Hemos de entender las pensiones como un elemento más de justicia social, de reconocimiento a quienes construyeron la sociedad y como un reparto de riqueza. No se trata tanto de repartir trabajo como de repartir riqueza, es ahí donde debemos incidir. No debe ser tan importante cuánto se cotizó en un pasado si no la dignidad de la vida presente y esta no puede basarse en la mayor o menor suerte o en el nivel de justicia o injusticia que han soportado las personas en el pasado. Las pensiones deben ser entendidas como un elemento de reparto de la riqueza, de justicia que, como tal, estar garantizado. Este punto de vista puede exigir cambios en nuestras percepciones personales;por ejemplo, no tengo derecho a más pensión por haber cotizado más, el primer paso es la garantía de la dignidad de la vida presente, y puede ocurrir que quien menos tiene más necesite. Pero también exige un cambio sustancial en la consideración de qué ingresos debe garantizar el sistema de pensiones y ahí entran en juego los beneficios empresariales y las aportaciones de las rentas el capital.
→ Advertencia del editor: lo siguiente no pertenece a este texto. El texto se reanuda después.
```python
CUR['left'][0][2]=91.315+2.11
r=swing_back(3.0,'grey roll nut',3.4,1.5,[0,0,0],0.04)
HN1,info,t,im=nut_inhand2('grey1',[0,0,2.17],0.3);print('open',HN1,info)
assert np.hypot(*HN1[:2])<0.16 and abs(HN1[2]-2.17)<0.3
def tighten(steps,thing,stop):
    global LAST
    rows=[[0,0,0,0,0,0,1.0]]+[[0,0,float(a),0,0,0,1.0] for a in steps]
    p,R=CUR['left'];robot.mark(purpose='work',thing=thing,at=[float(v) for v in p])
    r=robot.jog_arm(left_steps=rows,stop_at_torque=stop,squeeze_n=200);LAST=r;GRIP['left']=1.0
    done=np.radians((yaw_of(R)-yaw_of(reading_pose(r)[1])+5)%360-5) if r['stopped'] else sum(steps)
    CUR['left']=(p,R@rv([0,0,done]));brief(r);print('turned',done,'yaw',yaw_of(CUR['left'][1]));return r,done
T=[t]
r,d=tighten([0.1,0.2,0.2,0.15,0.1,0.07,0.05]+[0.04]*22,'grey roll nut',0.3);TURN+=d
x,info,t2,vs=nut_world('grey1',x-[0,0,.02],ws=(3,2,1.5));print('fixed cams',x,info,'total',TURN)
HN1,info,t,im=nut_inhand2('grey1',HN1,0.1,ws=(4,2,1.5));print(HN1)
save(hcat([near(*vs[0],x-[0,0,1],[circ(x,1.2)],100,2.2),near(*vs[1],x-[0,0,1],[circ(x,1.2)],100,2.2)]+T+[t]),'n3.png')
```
Desde este punto de vista, nos encontramos ante una cuestión que interpela todos los ámbitos de responsabilidad institucional. Reclamamos gestionar desde Euskal Herria nuestras pensiones, (tal como se estableció hace cuarenta años en el Estatuto de Gernika y en el Estatuto de Nafarroa, pero el Estado ha incumplido esas previsiones legales, poniéndoe también en evidencia la falta de resortes del actual sistema autonómico, pues el Estado no cumple y no hay manera de obligar a que lo haga. Pero no debemos de perder de vista que una gestión mimética de lo que hace la derecha en el Estado tampoco garantizará su viabilidad. Hasta que consigamos la transferencia, desde todos los ámbitos podemos hacer algo. Existen propuestas sobre el complemento de las pensiones vía presupuestos. Los pensionistas piden una pensión mínima de 1.080 euros. Este puede ser también el límite que adoptemos en los ayuntamientos, por ejemplo, para poder acceder a ayudas, a bonificaciones en las tasas de basura y alcantarillado. La lucha de las pensiones es una lucha por el reparto de la riqueza, aquí tenemos mucho trabajo por hacer. En la calle y en todas las instituciones.